Nicola Adams joins growing list of female professional boxers

27 January 2017 02:24

Nicola Adams will join an increasingly illustrious group of female professional boxers when she makes her debut in Manchester in April.

Here Press Association Sport picks out a number of trailblazers in the women's sport whom Adams will be hoping to emulate.

BARBARA BUTTRICK: Considered a women's boxing pioneer, Yorkshire-born Buttrick worked her way up from carnival booths and moved to America where she reigned as world flyweight and bantamweight champion in the 1950s and 1960s.

CHRISTY MARTIN: The so-called "Coal Miner's Daughter" from West Virginia, Martin found fame when she signed for Don King and fought on a series of Las Vegas pay-per-view bills in the 1990s, winning the WBC super-welterweight title.

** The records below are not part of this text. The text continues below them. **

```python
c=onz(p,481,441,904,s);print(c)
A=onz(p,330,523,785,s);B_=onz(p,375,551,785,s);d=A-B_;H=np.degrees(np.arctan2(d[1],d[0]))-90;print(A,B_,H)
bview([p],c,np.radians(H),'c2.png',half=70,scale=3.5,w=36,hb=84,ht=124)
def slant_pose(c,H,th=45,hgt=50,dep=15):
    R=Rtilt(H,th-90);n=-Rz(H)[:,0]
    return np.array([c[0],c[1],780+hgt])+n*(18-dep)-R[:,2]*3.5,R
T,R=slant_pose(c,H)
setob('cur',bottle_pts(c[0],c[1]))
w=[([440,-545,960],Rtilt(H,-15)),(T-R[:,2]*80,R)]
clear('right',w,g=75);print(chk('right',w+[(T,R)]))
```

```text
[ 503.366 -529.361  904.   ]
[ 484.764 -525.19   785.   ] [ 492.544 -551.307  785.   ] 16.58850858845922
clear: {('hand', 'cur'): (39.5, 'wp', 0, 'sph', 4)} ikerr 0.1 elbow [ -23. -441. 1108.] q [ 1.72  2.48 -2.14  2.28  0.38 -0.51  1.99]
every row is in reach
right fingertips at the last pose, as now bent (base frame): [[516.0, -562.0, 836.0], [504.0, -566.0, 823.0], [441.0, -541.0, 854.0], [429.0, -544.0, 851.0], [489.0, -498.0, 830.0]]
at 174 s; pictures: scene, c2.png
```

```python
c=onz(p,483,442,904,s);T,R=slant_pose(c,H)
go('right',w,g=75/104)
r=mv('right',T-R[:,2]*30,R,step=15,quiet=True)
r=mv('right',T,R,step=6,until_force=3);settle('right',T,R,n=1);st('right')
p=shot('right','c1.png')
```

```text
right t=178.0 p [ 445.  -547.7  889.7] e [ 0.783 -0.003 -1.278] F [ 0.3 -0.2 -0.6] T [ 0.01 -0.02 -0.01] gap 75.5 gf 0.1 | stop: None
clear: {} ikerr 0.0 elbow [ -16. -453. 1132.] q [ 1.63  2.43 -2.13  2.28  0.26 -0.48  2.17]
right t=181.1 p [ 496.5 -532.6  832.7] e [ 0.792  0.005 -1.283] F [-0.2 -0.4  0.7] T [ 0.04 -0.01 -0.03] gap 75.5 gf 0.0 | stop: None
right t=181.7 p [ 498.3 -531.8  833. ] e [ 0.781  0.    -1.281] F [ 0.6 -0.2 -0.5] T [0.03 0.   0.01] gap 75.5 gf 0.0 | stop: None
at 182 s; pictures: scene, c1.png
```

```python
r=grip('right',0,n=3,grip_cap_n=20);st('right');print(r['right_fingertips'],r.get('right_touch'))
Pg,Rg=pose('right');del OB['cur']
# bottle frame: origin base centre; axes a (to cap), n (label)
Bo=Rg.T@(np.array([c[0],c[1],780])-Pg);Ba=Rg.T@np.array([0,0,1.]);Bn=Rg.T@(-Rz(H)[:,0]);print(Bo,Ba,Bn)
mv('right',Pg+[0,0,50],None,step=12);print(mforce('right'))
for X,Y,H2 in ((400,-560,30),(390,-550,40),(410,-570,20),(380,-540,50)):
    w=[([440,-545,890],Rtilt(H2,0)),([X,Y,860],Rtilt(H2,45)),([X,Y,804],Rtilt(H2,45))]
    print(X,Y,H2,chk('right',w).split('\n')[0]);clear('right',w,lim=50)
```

LAILA ALI: The daughter of Muhammad Ali won world titles at multiple weights and famously recreated one of her father's greatest rivalries when she fought and beat Jacqui Frazier-Lyde in the first pay-per-view card headlined by women in Las Vegas in 2001.

JANE COUCH: The "Fleetwood Assassin" fought and won a high-profile legal battle to become the first female boxer licensed by the British Boxing Board of Control in 1998, going on to win the light-welterweight world title.

TONYA HARDING: The disgraced former ice skater had seven professional fights in 2003 and 2004, including on a Mike Tyson undercard. After three losses and with crowds regularly cheering against her, she retired.

KATIE TAYLOR: The Ireland superstar turned professional in November after winning five world amateur titles but failing to defend her Olympic crown in Rio. She has won both paid bouts to date and will next appear on the Anthony Joshua-Wladimir Klitschko undercard.

CLARESSA SHIELDS: Like Adams a two-time Olympic champion, Shields, whose only amateur defeat came against Great Britain's Savannah Marshall, turned professional in November with a points win over Franchon Crews in Las Vegas.